The rules have changed

The one-two punch of income vulnerability and rising costs have weakened the middle class, but the revision of the rules of financing is delivering a death blow to millions of families. Since the early 1980s, the credit industry has rewritten the rules of issuing credit to families. Congress has turned the credit industry loose to charge whatever they can get and to bury tricks and traps throughout their credit agreements. Credit card contracts that were less than a page long in the early 1980s now number 30 or more pages of small-print legalese. In the details, credit card companies lend money at one rate, but retain the right to change the interest rate whenever it suits them. They can even raise the rate after the money has been borrowed—a practice once considered too shady for even a back-alley loan shark. When they think they have been cheated, customers in one state are forced into arbitration in locations thousands of miles from home. Companies claim that they can repossess anything a customer buys with a credit card.

Credit card issuers are not alone in their boldness. Home mortgage lenders are writing mortgages that are so one-sided that some of their products are known as “loan-to-own” because it is the mortgage company—not the buyer—who will end up with the house. Payday lenders are ringing military bases and setting up shop in working class neighborhoods, offering instant cash that can eventually cost the customer more than a thousand percent interest.

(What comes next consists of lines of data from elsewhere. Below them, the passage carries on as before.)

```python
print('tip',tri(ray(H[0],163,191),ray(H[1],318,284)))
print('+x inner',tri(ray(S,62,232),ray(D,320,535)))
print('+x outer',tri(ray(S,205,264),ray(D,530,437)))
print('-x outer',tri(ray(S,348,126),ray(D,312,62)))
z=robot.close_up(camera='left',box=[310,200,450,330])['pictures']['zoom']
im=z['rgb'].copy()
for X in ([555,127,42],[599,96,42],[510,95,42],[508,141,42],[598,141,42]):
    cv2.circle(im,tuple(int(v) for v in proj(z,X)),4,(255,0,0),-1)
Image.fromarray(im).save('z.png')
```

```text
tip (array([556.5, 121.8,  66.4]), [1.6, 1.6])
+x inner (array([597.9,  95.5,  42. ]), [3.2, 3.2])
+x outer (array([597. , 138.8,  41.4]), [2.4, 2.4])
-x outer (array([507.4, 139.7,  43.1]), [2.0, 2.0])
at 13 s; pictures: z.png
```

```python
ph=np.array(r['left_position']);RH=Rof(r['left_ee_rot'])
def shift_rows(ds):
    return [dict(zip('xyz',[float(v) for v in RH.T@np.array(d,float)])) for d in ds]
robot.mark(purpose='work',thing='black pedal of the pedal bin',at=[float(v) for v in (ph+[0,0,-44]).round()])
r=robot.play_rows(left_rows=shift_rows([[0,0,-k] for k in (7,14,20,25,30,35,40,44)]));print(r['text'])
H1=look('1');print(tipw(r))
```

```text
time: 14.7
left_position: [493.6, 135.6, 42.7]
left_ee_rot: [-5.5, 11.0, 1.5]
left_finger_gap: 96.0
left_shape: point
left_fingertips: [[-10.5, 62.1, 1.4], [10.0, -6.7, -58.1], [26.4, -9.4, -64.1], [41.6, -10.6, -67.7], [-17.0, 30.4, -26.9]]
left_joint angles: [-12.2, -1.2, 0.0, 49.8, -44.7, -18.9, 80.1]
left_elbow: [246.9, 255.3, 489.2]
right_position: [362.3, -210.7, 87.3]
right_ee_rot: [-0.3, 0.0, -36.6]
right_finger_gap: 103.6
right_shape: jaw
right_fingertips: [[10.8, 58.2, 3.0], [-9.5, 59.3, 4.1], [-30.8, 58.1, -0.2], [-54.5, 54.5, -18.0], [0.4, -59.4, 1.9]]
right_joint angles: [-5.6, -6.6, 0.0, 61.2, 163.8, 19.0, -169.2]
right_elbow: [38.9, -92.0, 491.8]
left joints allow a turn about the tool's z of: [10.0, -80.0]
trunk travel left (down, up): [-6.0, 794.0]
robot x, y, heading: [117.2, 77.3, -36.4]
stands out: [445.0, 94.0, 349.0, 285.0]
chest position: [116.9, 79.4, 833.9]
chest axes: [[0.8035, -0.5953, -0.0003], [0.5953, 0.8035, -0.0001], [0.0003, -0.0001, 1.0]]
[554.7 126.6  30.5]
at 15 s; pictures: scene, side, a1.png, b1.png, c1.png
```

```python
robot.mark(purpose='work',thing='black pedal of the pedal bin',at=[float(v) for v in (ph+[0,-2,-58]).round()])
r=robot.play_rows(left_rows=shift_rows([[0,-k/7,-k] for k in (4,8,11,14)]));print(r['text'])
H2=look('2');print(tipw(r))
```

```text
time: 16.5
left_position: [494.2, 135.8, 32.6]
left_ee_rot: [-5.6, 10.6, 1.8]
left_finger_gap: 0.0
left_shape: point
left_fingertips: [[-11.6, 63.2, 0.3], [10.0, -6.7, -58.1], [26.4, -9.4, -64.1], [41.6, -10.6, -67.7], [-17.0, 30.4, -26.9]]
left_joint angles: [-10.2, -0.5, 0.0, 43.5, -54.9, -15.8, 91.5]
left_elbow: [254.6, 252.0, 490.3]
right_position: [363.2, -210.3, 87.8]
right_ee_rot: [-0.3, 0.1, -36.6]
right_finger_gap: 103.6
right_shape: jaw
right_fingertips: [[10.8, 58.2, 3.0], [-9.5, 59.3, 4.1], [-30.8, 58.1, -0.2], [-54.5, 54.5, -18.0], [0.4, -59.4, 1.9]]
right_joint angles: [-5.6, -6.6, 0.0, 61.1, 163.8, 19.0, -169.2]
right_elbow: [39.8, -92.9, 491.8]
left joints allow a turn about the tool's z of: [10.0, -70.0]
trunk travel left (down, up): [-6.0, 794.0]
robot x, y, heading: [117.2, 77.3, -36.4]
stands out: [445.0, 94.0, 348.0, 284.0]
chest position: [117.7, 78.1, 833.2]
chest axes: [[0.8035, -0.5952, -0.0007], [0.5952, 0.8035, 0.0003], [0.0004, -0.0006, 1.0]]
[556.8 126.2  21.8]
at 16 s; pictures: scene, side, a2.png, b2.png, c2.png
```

For those who can stay out of debt, the rules of lending may not matter. But the economic pressures on the middle class—stagnant wages, the need to pull down two salaries to support a family, and the rising costs of the basic expenses—are causing more families to turn to credit just to make ends meet. When something goes wrong—a job loss, an illness or accident, or a family break-up—the only place to turn is credit cards and mortgage refinancing. At that moment, the change in lending rules matters. The family that might manage $2,000 of debt at 9%, discovers that it cannot stay afloat when interest rates skyrocket to 29%. And the family that refinanced the home mortgage into a larger loan may be staring at foreclosure. Job losses or medical debts can put any family in a hole, but a credit industry that has rewritten the rules can keep that family from ever climbing back.

What happens to our middle class?

Family by family, the middle class now faces higher risks that a job loss or a medical problem will push them over the edge. They are working harder than ever just to maintain a tenuous grasp on a middle-class life. Plenty of families make it, but a growing number of those who worked just as hard and followed the rules just as carefully find themselves in a financial nightmare. A once-secure middle class has disappeared. In its place are millions of families whose grip on the good life can be shaken loose in an instant.

Elizabeth Warren is the Leo Gottlieb Professor of Law at Harvard Law School.